A construction and demolition (C&D) debris processor, Cooper Recycling had solely employed trucking to haul its recycled debris until the company began using NY&A in September 2021.
Each year, Cooper Recycling processes about 1 billion pounds of debris, recovering up to 95% of the C&D materials received at its Brooklyn facility. The company sorts and separates the materials into different commodities.
Recycling is key because 32,000 tons of C&D waste is created in the New York City area each day, and the city of Long Island will lose its last landfill in 2024.
About four years ago, Cooper Recycling leaders approached NY&A officials to learn what rail had to offer as an alternative transportation mode.
“They had zero knowledge about rail. We had to teach them about it from the ground up,” says NY&A Director of Sales and Marketing Charles Samul.
Owned by Anacostia Rail Holdings, NY&A operates 270 miles of track in the New York City area and interchanges with CSX, Canadian Pacific, Norfolk Southern Railway, New York New Jersey Rail LLC and Providence & Worcester Railroad.
Executives from Cooper Recycling and NY&A discussed the recycling company’s transportation, equipment and rate needs. They also reviewed ways to interest CSX in becoming the connecting carrier for a new rail move, says Samul.
“It took several years to get this up and running,” he says.
Cooper Recycling opted to divert a major portion of its outbound traffic because of rail’s flexibility to reach farther points, and its lower transportation cost compared with trucking, which has grown expensive, says Samul. In addition, the company was intrigued by rail’s sustainability benefits.
“Rail is by far the most efficient mode of transportation for freight,” said William Cooper, Cooper Recycling’s director of business development, in NY&A’s latest newsletter. “The fact that rail greatly reduces carbon intensity is kind of a no-brainer.”
But before it could begin serving the Brooklyn facility, NY&A needed to overcome several hurdles, such as nailing an interchange agreement with CSX and convincing New York officials to modify a permit that would enable Cooper Recycling to ship its C&D materials by rail.
CSX and the short line jointly sent letters to the state reviewing “how we would handle the cars for Cooper Recycling,” says Samul, adding that it took a year to complete the permit modification process.
The short line then designed a service package involving trains that already passed Cooper Recycling’s Brooklyn facility each day. The building’s unused siding was reworked into usable condition and a four-car spot was created for rail.
Outbound shipments — which remove 20 to 25 trucks from area highways daily — are moved in 6,400-cubic-foot gondolas. Cooper Recycling workers load and dispatch rail cars.
Now, NY&A moves four cars carrying 400 tons of C&D materials each day, five days per week. Cooper Recycling’s rail-car volume through 2022’s first five months was 120% higher than the amount moved in the same 2021 period.

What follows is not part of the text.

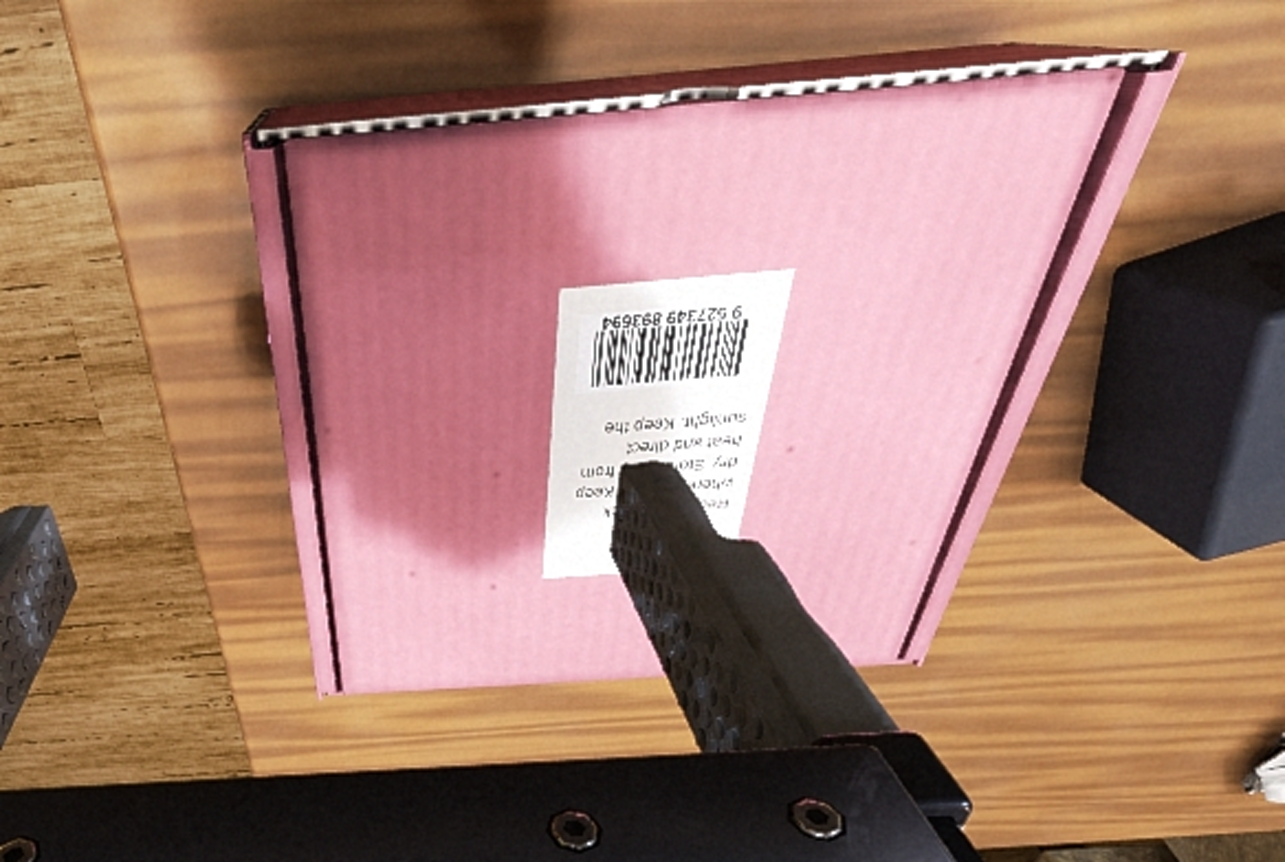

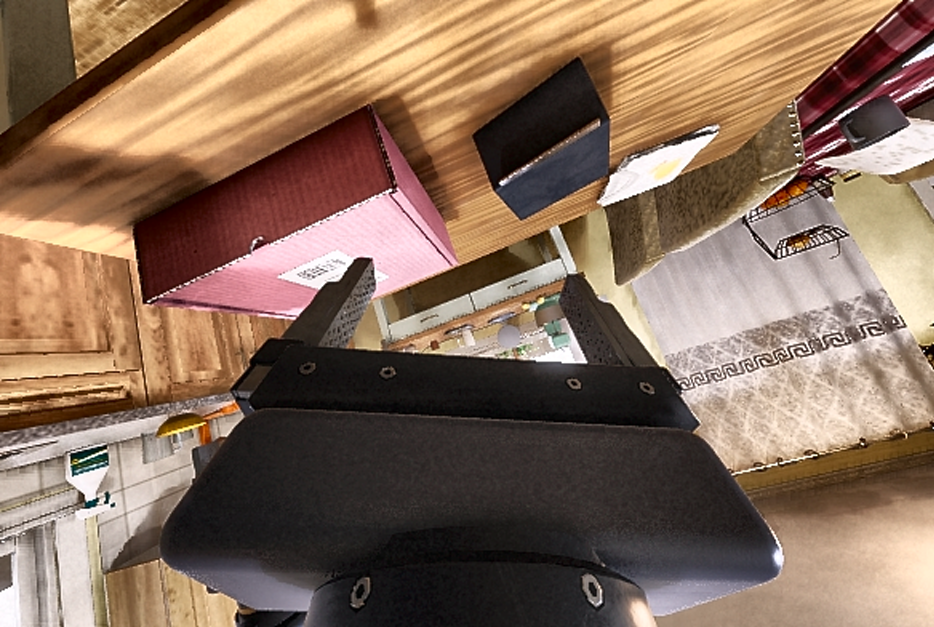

“They had expected two cars each day, but we’re doing the four,” says Samul.
NY&A’s service so far has been very consistent, Cooper said in the newsletter.
“We’ve been pleased with our experience with NY&A, and we have been pleased with the performance of the freight railroads in general,” he said. “We are working at increasing our rail capacity now that we have things rolling.”
The potential is high for increasing business with Cooper Recycling, Samul believes. The short line might eventually handle other commodities for the company.
“We fully portend we will handle additional materials with them in future,” Samul says.